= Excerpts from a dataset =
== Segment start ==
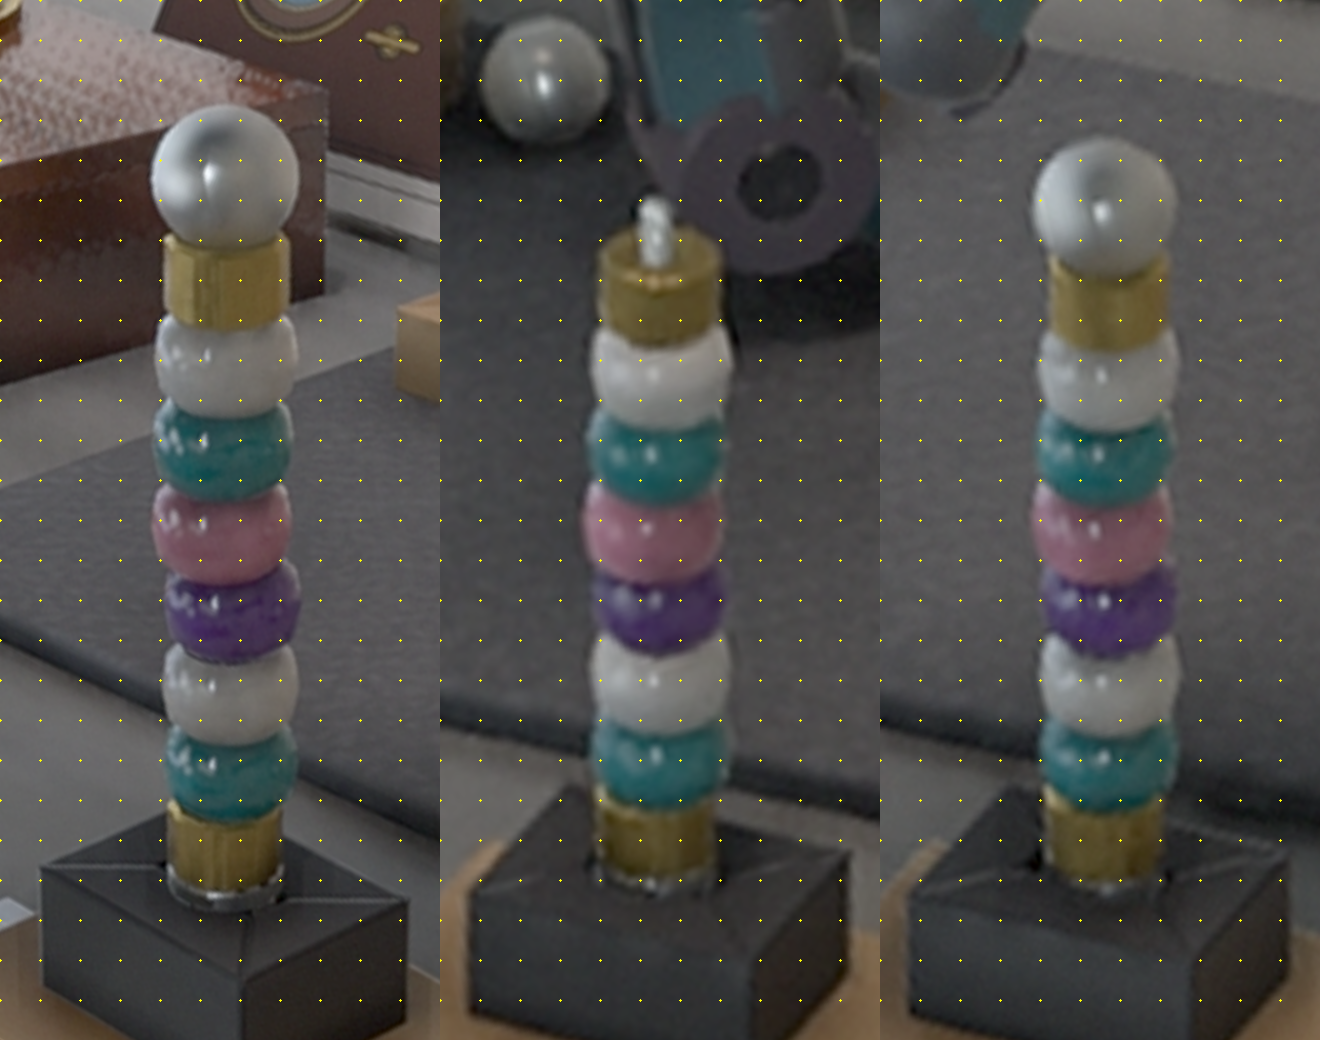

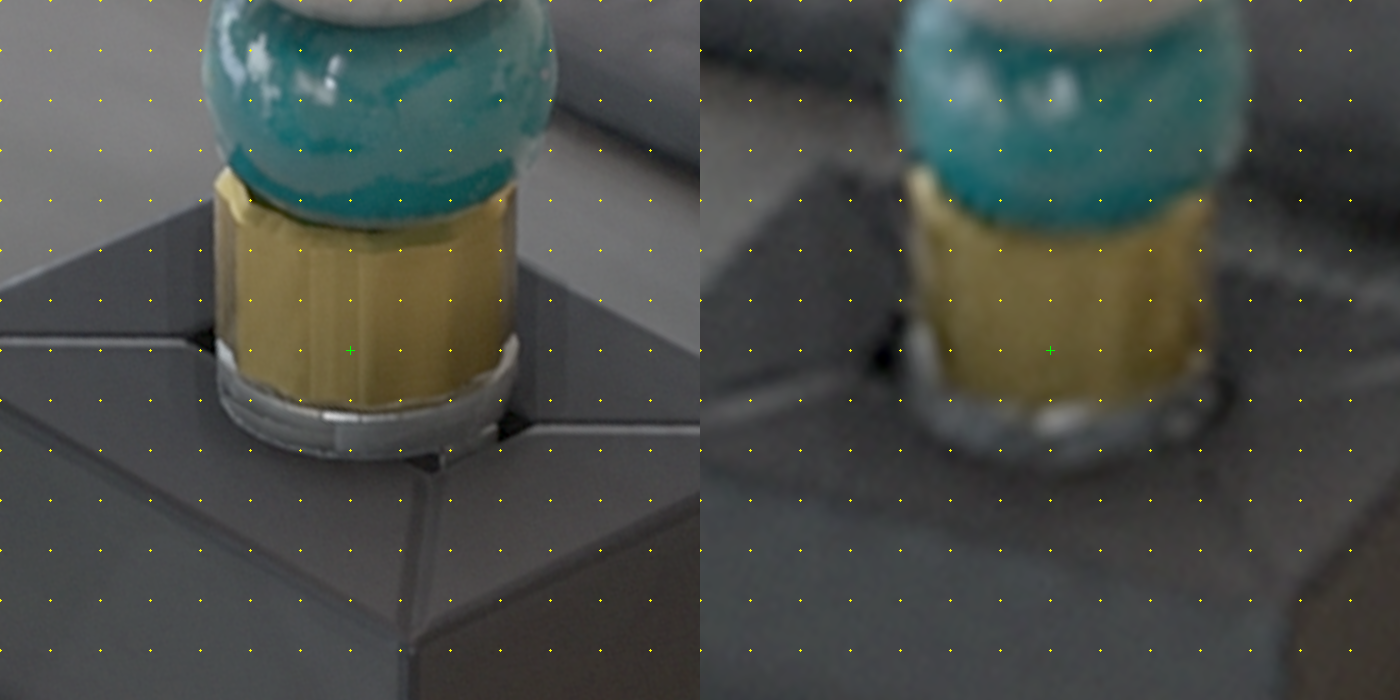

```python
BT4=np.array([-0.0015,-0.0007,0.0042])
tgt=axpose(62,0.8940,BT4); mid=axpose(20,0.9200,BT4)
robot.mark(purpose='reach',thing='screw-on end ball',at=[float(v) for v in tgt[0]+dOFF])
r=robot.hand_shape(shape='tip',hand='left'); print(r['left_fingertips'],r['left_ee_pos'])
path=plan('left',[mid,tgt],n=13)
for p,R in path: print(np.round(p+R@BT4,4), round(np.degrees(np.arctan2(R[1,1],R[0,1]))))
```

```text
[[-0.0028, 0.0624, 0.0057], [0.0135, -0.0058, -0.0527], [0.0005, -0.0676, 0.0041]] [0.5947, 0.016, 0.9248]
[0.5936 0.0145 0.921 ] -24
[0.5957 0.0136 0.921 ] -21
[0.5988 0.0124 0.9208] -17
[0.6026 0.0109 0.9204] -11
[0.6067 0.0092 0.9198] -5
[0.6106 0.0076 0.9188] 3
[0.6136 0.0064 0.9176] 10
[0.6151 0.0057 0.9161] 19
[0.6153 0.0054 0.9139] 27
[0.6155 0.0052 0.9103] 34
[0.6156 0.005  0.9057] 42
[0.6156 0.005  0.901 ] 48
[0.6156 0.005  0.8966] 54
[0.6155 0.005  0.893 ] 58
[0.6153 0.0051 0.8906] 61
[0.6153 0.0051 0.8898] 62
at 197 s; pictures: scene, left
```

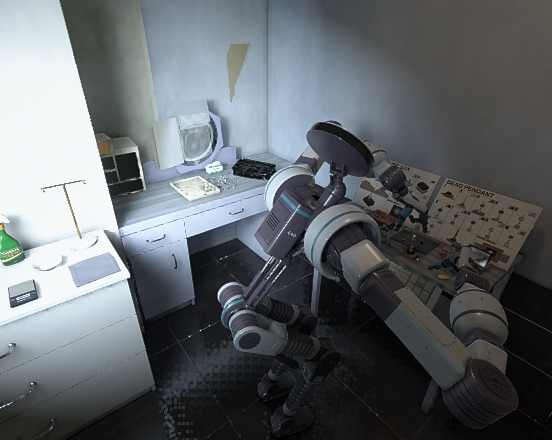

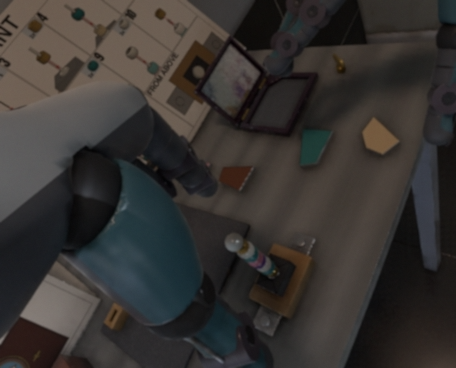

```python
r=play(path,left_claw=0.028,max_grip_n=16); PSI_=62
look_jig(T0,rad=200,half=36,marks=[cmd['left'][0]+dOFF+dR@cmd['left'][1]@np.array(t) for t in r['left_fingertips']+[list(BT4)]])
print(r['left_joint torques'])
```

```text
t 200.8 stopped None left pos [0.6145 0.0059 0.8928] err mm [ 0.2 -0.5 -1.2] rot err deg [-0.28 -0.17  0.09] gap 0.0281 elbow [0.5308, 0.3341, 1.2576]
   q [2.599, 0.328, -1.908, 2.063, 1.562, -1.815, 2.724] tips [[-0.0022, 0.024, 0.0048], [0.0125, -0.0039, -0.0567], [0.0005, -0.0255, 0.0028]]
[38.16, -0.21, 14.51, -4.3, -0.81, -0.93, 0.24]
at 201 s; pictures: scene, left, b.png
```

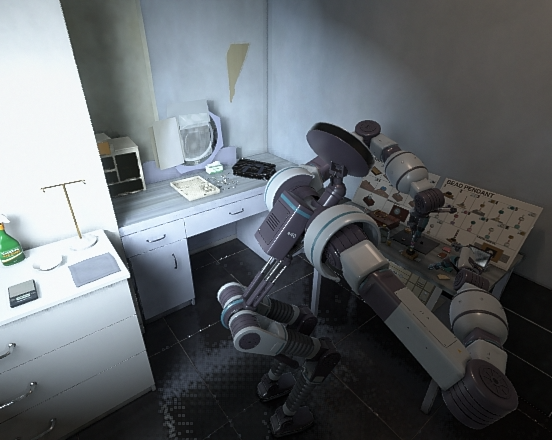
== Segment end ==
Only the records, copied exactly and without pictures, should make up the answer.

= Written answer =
```python
BT4=np.array([-0.0015,-0.0007,0.0042])
tgt=axpose(62,0.8940,BT4); mid=axpose(20,0.9200,BT4)
robot.mark(purpose='reach',thing='screw-on end ball',at=[float(v) for v in tgt[0]+dOFF])
r=robot.hand_shape(shape='tip',hand='left'); print(r['left_fingertips'],r['left_ee_pos'])
path=plan('left',[mid,tgt],n=13)
for p,R in path: print(np.round(p+R@BT4,4), round(np.degrees(np.arctan2(R[1,1],R[0,1]))))
```

```text
[[-0.0028, 0.0624, 0.0057], [0.0135, -0.0058, -0.0527], [0.0005, -0.0676, 0.0041]] [0.5947, 0.016, 0.9248]
[0.5936 0.0145 0.921 ] -24
[0.5957 0.0136 0.921 ] -21
[0.5988 0.0124 0.9208] -17
[0.6026 0.0109 0.9204] -11
[0.6067 0.0092 0.9198] -5
[0.6106 0.0076 0.9188] 3
[0.6136 0.0064 0.9176] 10
[0.6151 0.0057 0.9161] 19
[0.6153 0.0054 0.9139] 27
[0.6155 0.0052 0.9103] 34
[0.6156 0.005  0.9057] 42
[0.6156 0.005  0.901 ] 48
[0.6156 0.005  0.8966] 54
[0.6155 0.005  0.893 ] 58
[0.6153 0.0051 0.8906] 61
[0.6153 0.0051 0.8898] 62
at 197 s; pictures: scene, left
```



```python
r=play(path,left_claw=0.028,max_grip_n=16); PSI_=62
look_jig(T0,rad=200,half=36,marks=[cmd['left'][0]+dOFF+dR@cmd['left'][1]@np.array(t) for t in r['left_fingertips']+[list(BT4)]])
print(r['left_joint torques'])
```

```text
t 200.8 stopped None left pos [0.6145 0.0059 0.8928] err mm [ 0.2 -0.5 -1.2] rot err deg [-0.28 -0.17  0.09] gap 0.0281 elbow [0.5308, 0.3341, 1.2576]
   q [2.599, 0.328, -1.908, 2.063, 1.562, -1.815, 2.724] tips [[-0.0022, 0.024, 0.0048], [0.0125, -0.0039, -0.0567], [0.0005, -0.0255, 0.0028]]
[38.16, -0.21, 14.51, -4.3, -0.81, -0.93, 0.24]
at 201 s; pictures: scene, left, b.png
```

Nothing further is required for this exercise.